Mumbai Diary: Friday Dossier

Jul 14, 2017, 09:44 IST | Team mid-day

The city - sliced, diced and served with a dash of sauce

Rajit Kapur and Faezeh Jalali

The two sides of the GST coin
Recently, this diarist was in the company of two theatrewallahs - Rajit Kapur and Faezeh Jalali. From matters on stage, the talk veered to the impact of GST on the entertainment industry. And interestingly, two contrasting viewpoints came to the fore.

"Indians are resistant to change. Considering the problems our country has been facing with these local taxes, it makes sense to centralise them," said Kapur. "There will always be teething problems, but you have to give it a shot. Something will be two per cent less while something else, two per cent more," he added, pointing to the fact that one had to look at the larger picture.

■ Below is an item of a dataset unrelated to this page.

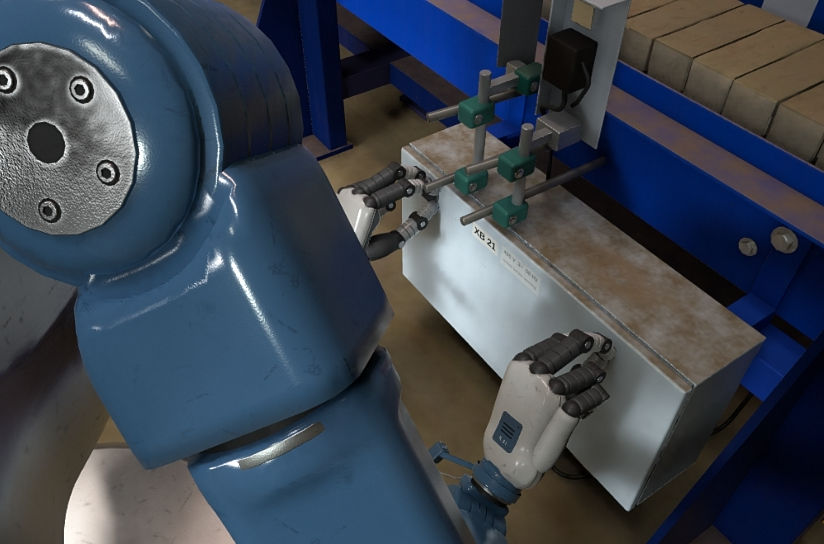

Jalali, however, didn't seem too comfortable with the development. "For the performing arts, it's difficult to have that kind of percentage on the tickets because anyway it is not a hugely monetarily successful form. People are more likely to spend money on a film, but if a theatre ticket is more than `500, they might hesitate," she said, adding that it might become particularly tough for smaller production houses, just like how independent cinema is the poor brother of the big Bollywood blockbuster. Point noted.

Pic/Atul Kamble
Pic/Atul Kamble

Black beauties take on the night
Maria Goretti and Lisa Ray catch up at Wendell Rodricks' book launch event at a Lower Parel restaurant.

Yorkers of future
It was only recently that Arjun Tendulkar, who often practises with the england national team as part of his training, got a chance to have a go at Jonny Bairstow at the english nets. And now, we hear Raj - former speedster Ajit Agarkar's son - has developed a serious liking for cricket.

The 11-year-old was seen getting some cricket lessons from pacer Ashish Nehra over cups of ice cream in London, where both the families were holidaying. Going by the seriousness with which these lads are pursuing their passion, we won't be surprised if it's a dejà vu of sorts on the cricket field a few years down the line.

The brewery gets a home in BKC
Their White Zens and Doppelgangers have made it to taps across the city's bars, and now, Gateway Brewing Co's will have its own space, Gateway Taproom in BKC by this month-end. Along with their signature brews, expect experimental concoctions and a revival of some of their limited-edition creations.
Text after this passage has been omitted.